Phase diagram and order-disorder transitions in Y$_{0.9}$Gd$_{0.1}$Fe$_{2}$H$_{x}$ hydrides (x $\le$ 2.9)

TL;DR

This study maps the phase diagram of Y0.9Gd0.1Fe2Hx hydrides, revealing multiple structural phases and order-disorder transitions related to hydrogen content and arrangement, with implications for hydrogen storage materials.

Contribution

It provides a detailed characterization of the structural phases and order-disorder transitions in Y0.9Gd0.1Fe2Hx hydrides up to x=2.9, including the identification of superstructure peaks and phase sequences.

Findings

Multiple hydride phases with distinct crystal structures identified.

Order-disorder transitions observed upon heating with reversible behavior.

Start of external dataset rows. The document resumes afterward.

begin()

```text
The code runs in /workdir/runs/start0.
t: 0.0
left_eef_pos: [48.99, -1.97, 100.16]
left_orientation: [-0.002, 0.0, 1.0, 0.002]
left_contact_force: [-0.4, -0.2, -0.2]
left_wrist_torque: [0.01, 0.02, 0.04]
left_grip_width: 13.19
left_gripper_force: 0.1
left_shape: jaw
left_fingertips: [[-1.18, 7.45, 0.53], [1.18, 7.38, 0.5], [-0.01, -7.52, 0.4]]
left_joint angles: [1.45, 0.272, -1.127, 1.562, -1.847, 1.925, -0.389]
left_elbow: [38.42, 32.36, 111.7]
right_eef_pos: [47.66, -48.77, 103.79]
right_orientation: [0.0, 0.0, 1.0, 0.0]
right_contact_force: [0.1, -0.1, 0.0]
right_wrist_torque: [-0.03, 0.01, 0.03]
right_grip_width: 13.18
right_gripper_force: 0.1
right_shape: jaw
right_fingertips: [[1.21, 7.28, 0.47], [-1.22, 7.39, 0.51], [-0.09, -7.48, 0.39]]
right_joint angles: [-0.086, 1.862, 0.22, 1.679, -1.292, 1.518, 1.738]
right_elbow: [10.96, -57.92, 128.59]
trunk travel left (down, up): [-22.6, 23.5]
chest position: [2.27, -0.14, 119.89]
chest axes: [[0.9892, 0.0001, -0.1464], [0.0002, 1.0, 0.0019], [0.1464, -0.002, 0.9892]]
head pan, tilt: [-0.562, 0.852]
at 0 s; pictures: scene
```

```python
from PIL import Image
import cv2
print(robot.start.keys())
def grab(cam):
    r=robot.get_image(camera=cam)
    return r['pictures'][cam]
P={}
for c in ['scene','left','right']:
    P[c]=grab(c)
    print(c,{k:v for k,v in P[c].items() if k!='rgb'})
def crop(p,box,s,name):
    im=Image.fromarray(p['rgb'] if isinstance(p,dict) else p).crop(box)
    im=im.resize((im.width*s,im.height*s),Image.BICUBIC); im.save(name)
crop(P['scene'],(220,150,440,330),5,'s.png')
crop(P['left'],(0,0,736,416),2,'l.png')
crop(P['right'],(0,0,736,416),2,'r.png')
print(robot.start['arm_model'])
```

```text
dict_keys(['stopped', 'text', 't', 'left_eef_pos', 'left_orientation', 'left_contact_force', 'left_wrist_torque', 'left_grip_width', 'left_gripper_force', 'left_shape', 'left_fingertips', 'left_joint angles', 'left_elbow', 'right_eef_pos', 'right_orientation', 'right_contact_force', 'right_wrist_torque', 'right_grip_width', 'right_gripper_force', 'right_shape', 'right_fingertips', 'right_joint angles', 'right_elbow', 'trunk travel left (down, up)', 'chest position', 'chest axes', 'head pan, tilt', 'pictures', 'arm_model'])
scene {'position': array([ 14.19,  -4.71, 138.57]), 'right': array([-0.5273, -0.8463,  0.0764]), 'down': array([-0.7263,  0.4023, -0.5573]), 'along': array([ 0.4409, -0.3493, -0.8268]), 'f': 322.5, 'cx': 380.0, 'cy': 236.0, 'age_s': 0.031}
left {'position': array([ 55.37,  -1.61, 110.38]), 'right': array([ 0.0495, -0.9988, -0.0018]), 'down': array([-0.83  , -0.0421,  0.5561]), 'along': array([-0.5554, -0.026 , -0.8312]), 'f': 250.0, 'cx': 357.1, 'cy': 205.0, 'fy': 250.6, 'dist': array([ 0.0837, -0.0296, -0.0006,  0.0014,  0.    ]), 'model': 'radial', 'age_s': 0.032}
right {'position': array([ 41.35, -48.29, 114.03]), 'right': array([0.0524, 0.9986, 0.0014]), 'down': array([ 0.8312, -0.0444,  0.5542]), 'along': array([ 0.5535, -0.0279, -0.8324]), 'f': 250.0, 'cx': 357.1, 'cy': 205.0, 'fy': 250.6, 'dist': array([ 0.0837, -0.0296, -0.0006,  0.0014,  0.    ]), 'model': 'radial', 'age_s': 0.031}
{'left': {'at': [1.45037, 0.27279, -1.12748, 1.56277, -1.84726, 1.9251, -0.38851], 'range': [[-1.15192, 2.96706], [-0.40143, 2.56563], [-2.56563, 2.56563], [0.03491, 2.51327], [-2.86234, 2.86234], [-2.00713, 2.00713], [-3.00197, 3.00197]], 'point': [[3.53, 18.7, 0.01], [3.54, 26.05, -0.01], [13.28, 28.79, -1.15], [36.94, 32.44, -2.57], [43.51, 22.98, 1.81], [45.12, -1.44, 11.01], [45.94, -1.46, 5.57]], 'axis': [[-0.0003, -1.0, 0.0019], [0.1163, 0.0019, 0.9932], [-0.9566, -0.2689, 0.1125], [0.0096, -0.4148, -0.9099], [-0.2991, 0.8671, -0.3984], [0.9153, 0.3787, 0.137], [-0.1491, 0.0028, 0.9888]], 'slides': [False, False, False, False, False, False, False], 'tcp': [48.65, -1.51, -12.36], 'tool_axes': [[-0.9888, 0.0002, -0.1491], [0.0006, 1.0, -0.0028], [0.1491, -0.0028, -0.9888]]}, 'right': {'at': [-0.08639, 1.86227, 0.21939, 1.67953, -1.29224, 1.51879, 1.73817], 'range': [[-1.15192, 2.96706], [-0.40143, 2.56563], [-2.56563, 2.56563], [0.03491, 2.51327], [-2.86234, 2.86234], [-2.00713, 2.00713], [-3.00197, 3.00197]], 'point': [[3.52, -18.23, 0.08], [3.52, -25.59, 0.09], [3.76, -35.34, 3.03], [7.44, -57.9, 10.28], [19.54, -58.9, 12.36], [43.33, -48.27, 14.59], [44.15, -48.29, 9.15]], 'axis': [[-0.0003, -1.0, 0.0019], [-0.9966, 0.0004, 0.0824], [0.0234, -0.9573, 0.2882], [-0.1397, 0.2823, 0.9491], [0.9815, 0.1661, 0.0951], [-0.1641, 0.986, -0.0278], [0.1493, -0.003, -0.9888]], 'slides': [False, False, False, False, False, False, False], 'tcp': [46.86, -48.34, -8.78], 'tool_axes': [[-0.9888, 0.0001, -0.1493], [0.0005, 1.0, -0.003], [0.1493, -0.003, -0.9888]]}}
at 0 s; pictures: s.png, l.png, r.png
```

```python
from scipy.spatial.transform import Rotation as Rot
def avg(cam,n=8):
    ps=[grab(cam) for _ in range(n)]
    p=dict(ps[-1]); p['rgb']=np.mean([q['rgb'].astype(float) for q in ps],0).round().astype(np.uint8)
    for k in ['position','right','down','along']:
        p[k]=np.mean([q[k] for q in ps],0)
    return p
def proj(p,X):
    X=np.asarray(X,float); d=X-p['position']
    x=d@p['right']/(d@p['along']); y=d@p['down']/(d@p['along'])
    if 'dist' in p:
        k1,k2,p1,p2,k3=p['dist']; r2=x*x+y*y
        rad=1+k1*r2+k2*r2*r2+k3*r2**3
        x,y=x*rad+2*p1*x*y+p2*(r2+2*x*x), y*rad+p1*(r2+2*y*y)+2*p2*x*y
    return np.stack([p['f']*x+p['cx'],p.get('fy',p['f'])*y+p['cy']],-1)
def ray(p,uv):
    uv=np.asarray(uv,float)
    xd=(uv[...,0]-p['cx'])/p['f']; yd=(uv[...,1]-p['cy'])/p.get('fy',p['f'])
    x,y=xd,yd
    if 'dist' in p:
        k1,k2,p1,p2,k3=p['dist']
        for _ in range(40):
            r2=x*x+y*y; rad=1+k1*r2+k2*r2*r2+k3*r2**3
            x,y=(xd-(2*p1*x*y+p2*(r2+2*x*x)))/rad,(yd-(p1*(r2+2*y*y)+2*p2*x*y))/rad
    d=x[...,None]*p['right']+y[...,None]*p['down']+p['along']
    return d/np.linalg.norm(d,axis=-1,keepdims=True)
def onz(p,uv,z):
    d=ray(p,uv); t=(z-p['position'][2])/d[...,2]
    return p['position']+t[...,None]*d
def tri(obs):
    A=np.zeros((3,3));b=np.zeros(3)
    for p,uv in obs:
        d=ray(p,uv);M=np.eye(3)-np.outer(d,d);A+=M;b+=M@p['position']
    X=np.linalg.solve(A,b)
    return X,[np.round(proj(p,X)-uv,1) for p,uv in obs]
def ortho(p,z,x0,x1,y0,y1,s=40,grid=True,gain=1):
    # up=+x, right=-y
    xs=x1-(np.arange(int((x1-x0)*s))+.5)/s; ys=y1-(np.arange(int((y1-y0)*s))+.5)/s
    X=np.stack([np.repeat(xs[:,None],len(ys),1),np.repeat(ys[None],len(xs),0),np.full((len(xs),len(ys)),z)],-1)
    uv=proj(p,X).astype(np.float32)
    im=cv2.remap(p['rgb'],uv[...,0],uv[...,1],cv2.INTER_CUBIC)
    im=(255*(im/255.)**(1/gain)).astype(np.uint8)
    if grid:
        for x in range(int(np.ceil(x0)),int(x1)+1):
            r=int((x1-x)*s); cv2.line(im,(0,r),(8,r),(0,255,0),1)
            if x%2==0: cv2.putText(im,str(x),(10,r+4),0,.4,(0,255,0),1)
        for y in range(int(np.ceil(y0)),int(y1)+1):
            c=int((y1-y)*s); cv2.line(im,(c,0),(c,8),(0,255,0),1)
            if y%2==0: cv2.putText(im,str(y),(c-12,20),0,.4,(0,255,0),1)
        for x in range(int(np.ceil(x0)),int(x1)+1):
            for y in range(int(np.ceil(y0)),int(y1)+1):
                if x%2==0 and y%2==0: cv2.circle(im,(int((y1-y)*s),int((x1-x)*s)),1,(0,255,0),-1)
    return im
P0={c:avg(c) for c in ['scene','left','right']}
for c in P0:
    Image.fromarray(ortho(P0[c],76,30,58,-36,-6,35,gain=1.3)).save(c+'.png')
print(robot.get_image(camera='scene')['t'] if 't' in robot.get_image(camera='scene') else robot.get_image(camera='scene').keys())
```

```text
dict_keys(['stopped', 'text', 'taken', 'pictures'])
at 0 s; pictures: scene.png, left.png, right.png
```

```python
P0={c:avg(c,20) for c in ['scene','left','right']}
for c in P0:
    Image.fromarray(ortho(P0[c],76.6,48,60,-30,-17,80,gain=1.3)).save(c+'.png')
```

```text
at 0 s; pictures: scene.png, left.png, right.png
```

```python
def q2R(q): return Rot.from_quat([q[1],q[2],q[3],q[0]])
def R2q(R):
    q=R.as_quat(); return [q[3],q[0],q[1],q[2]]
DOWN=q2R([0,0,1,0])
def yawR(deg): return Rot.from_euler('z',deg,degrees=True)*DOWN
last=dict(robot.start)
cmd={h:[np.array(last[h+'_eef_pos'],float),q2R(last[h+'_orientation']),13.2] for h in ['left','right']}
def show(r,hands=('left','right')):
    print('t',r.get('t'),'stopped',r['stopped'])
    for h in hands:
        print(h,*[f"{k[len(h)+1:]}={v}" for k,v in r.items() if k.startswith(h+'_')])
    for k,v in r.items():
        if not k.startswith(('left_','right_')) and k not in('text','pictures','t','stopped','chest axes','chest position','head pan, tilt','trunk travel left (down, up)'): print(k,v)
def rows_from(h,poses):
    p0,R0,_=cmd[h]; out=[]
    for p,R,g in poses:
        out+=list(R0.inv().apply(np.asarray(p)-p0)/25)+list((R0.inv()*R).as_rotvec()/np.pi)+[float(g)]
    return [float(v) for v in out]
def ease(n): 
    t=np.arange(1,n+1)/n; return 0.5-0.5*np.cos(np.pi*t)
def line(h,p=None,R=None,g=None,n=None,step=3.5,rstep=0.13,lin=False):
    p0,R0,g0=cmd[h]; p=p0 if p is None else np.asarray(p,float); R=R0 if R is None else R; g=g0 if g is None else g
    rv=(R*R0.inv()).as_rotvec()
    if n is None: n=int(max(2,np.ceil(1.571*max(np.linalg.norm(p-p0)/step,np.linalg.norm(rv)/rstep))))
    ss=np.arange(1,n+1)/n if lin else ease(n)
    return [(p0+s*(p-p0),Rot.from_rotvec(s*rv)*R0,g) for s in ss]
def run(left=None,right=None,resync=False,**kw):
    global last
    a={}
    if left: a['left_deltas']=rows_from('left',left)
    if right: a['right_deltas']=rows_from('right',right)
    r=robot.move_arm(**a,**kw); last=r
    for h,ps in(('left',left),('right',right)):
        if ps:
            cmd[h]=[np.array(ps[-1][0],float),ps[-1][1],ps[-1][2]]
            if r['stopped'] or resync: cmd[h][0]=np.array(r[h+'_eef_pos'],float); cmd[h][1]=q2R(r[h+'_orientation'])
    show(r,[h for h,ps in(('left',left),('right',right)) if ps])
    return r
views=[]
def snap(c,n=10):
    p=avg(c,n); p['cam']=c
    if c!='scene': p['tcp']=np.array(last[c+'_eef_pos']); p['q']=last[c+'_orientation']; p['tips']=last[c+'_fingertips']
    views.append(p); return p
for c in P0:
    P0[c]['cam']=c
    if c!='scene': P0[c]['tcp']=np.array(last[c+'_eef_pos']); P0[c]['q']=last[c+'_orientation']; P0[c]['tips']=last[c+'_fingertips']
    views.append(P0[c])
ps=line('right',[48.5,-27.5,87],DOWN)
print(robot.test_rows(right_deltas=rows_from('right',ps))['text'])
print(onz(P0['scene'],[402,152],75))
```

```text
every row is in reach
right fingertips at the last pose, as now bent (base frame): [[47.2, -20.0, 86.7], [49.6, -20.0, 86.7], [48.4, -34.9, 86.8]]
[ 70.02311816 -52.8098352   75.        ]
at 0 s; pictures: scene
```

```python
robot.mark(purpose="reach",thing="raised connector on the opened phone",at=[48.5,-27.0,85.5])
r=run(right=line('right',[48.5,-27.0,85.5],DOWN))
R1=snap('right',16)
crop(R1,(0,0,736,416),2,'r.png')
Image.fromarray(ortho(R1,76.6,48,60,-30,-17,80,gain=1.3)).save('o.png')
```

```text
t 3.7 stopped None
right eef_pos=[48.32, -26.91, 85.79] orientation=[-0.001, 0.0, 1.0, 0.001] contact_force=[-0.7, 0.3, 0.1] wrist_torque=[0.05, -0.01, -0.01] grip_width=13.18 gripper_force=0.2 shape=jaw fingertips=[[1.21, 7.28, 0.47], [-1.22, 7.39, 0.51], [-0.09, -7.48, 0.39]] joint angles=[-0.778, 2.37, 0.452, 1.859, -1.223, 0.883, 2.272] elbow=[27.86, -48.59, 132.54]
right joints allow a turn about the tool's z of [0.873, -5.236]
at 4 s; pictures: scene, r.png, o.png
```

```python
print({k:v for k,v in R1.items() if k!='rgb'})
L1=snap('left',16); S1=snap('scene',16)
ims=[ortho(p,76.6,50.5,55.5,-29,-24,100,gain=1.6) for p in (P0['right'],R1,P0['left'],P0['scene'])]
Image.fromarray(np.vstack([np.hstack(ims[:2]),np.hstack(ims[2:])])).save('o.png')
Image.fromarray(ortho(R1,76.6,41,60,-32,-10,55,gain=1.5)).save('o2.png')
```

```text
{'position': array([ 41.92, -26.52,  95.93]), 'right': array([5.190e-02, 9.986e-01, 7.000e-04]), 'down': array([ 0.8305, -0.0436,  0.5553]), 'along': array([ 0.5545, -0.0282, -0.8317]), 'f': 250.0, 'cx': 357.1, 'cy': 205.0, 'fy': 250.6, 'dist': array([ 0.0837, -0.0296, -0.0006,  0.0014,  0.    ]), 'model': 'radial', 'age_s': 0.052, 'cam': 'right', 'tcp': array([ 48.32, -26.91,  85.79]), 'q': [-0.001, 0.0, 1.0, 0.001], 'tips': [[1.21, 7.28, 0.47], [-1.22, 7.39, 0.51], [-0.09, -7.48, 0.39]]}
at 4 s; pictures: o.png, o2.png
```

Hydrogen content influences phase stability and symmetry changes.

Abstract

Y$_{0.9}$Gd$_{0.1}$Fe$_{2}$, which crystallizes in a C15 cubic structure, can absorb up to 5 H/f.u. and its pressure-composition isotherm displays a multiplateau behavior related to the existence of several hydrides with different crystal structures. At room temperature Y$_{0.9}$Gd$_{0.1}$Fe$_{2}$H$_{x}$ hydrides (2.9 $\le$ x $\le$ 5) crystallize in three phases with cubic structure (C1, C2 and C3), two phases with monoclinic structures (M1 and M2), and one phase with orthorhombic structure (O), with the following sequence for increasing H concentration: C1, M1, C2, M2, C3, O. Each phase exists as single phase within a H homogeneity range, and they are separated from each other by two-phase domains. The reductions of crystal symmetry are related to various hydrogen orders into interstitial sites. Weak superstructure peaks were indexed by doubling the cubic cell parameter of the cubic C2 phase. Upon heating, the monoclinic M1 and M2 and the cubic C2 phases undergo order-disorder (O-D) transitions toward a disordered cubic structure CDis. These O-D transitions are reversible with thermal hysteresis effects. The cubic C3 and orthorhombic O phases transform into a disordered cubic phase accompanied by H desorption.